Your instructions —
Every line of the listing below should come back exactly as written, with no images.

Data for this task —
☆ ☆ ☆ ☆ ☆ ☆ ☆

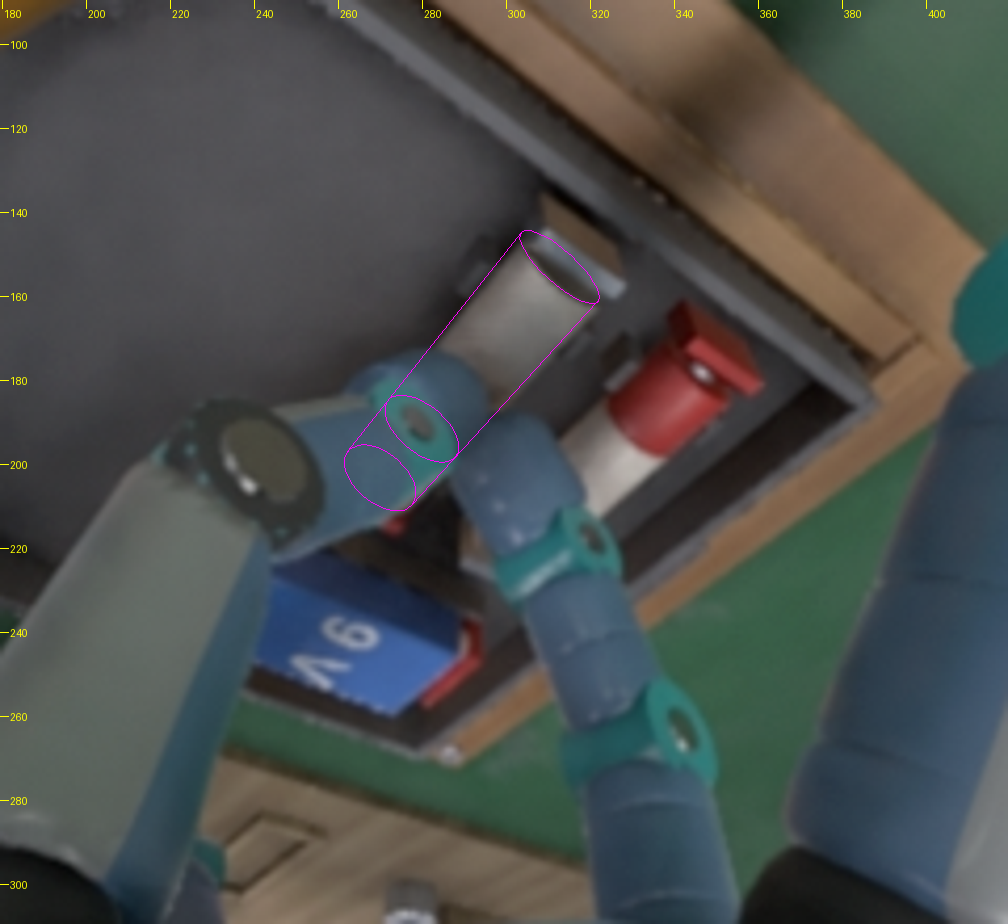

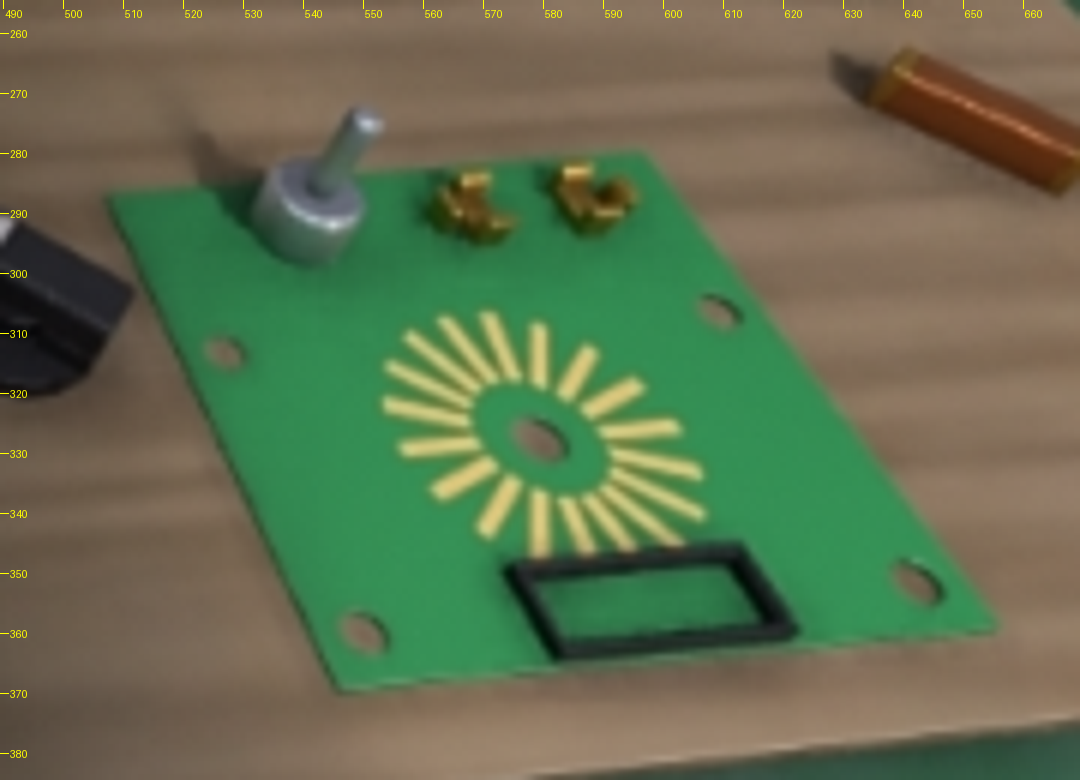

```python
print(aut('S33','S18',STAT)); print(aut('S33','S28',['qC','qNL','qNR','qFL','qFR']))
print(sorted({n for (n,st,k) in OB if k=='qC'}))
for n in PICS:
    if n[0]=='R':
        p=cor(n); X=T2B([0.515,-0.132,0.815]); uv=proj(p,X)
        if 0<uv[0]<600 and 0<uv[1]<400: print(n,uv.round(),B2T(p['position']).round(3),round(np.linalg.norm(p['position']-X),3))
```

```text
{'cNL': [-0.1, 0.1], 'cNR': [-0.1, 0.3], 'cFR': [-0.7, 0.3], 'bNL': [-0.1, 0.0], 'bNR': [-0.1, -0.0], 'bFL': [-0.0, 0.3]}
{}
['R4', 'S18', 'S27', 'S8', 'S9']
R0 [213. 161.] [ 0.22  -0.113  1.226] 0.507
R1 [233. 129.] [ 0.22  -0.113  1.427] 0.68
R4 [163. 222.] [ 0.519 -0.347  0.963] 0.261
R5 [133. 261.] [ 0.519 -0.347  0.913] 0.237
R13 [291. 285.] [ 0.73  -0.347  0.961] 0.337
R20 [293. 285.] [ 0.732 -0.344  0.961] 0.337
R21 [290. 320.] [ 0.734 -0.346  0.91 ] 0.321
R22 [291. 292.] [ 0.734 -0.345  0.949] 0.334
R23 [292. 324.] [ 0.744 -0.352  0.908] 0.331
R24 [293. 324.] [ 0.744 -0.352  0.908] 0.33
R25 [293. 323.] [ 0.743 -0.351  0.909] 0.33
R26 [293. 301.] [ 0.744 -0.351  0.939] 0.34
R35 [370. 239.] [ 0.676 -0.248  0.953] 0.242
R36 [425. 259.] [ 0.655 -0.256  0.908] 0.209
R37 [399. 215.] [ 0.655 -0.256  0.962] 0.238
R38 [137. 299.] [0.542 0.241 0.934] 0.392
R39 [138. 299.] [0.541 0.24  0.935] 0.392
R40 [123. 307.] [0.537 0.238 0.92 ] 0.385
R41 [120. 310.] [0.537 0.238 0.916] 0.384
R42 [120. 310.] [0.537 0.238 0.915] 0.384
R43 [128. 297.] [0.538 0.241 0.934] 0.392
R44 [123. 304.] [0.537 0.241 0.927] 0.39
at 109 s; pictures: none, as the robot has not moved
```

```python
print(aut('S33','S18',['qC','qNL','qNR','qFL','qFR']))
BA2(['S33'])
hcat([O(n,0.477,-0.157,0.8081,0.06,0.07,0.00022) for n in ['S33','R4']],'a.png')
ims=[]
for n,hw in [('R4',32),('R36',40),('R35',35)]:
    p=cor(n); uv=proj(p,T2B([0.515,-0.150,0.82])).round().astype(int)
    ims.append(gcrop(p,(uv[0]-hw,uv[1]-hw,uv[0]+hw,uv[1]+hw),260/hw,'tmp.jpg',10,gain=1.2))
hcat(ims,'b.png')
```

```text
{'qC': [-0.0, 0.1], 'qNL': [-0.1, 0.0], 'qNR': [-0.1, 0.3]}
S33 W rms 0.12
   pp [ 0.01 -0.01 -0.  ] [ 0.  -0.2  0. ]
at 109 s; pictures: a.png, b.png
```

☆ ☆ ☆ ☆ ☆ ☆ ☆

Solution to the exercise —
```python
print(aut('S33','S18',STAT)); print(aut('S33','S28',['qC','qNL','qNR','qFL','qFR']))
print(sorted({n for (n,st,k) in OB if k=='qC'}))
for n in PICS:
    if n[0]=='R':
        p=cor(n); X=T2B([0.515,-0.132,0.815]); uv=proj(p,X)
        if 0<uv[0]<600 and 0<uv[1]<400: print(n,uv.round(),B2T(p['position']).round(3),round(np.linalg.norm(p['position']-X),3))
```

```text
{'cNL': [-0.1, 0.1], 'cNR': [-0.1, 0.3], 'cFR': [-0.7, 0.3], 'bNL': [-0.1, 0.0], 'bNR': [-0.1, -0.0], 'bFL': [-0.0, 0.3]}
{}
['R4', 'S18', 'S27', 'S8', 'S9']
R0 [213. 161.] [ 0.22  -0.113  1.226] 0.507
R1 [233. 129.] [ 0.22  -0.113  1.427] 0.68
R4 [163. 222.] [ 0.519 -0.347  0.963] 0.261
R5 [133. 261.] [ 0.519 -0.347  0.913] 0.237
R13 [291. 285.] [ 0.73  -0.347  0.961] 0.337
R20 [293. 285.] [ 0.732 -0.344  0.961] 0.337
R21 [290. 320.] [ 0.734 -0.346  0.91 ] 0.321
R22 [291. 292.] [ 0.734 -0.345  0.949] 0.334
R23 [292. 324.] [ 0.744 -0.352  0.908] 0.331
R24 [293. 324.] [ 0.744 -0.352  0.908] 0.33
R25 [293. 323.] [ 0.743 -0.351  0.909] 0.33
R26 [293. 301.] [ 0.744 -0.351  0.939] 0.34
R35 [370. 239.] [ 0.676 -0.248  0.953] 0.242
R36 [425. 259.] [ 0.655 -0.256  0.908] 0.209
R37 [399. 215.] [ 0.655 -0.256  0.962] 0.238
R38 [137. 299.] [0.542 0.241 0.934] 0.392
R39 [138. 299.] [0.541 0.24  0.935] 0.392
R40 [123. 307.] [0.537 0.238 0.92 ] 0.385
R41 [120. 310.] [0.537 0.238 0.916] 0.384
R42 [120. 310.] [0.537 0.238 0.915] 0.384
R43 [128. 297.] [0.538 0.241 0.934] 0.392
R44 [123. 304.] [0.537 0.241 0.927] 0.39
at 109 s; pictures: none, as the robot has not moved
```

```python
print(aut('S33','S18',['qC','qNL','qNR','qFL','qFR']))
BA2(['S33'])
hcat([O(n,0.477,-0.157,0.8081,0.06,0.07,0.00022) for n in ['S33','R4']],'a.png')
ims=[]
for n,hw in [('R4',32),('R36',40),('R35',35)]:
    p=cor(n); uv=proj(p,T2B([0.515,-0.150,0.82])).round().astype(int)
    ims.append(gcrop(p,(uv[0]-hw,uv[1]-hw,uv[0]+hw,uv[1]+hw),260/hw,'tmp.jpg',10,gain=1.2))
hcat(ims,'b.png')
```

```text
{'qC': [-0.0, 0.1], 'qNL': [-0.1, 0.0], 'qNR': [-0.1, 0.3]}
S33 W rms 0.12
   pp [ 0.01 -0.01 -0.  ] [ 0.  -0.2  0. ]
at 109 s; pictures: a.png, b.png
```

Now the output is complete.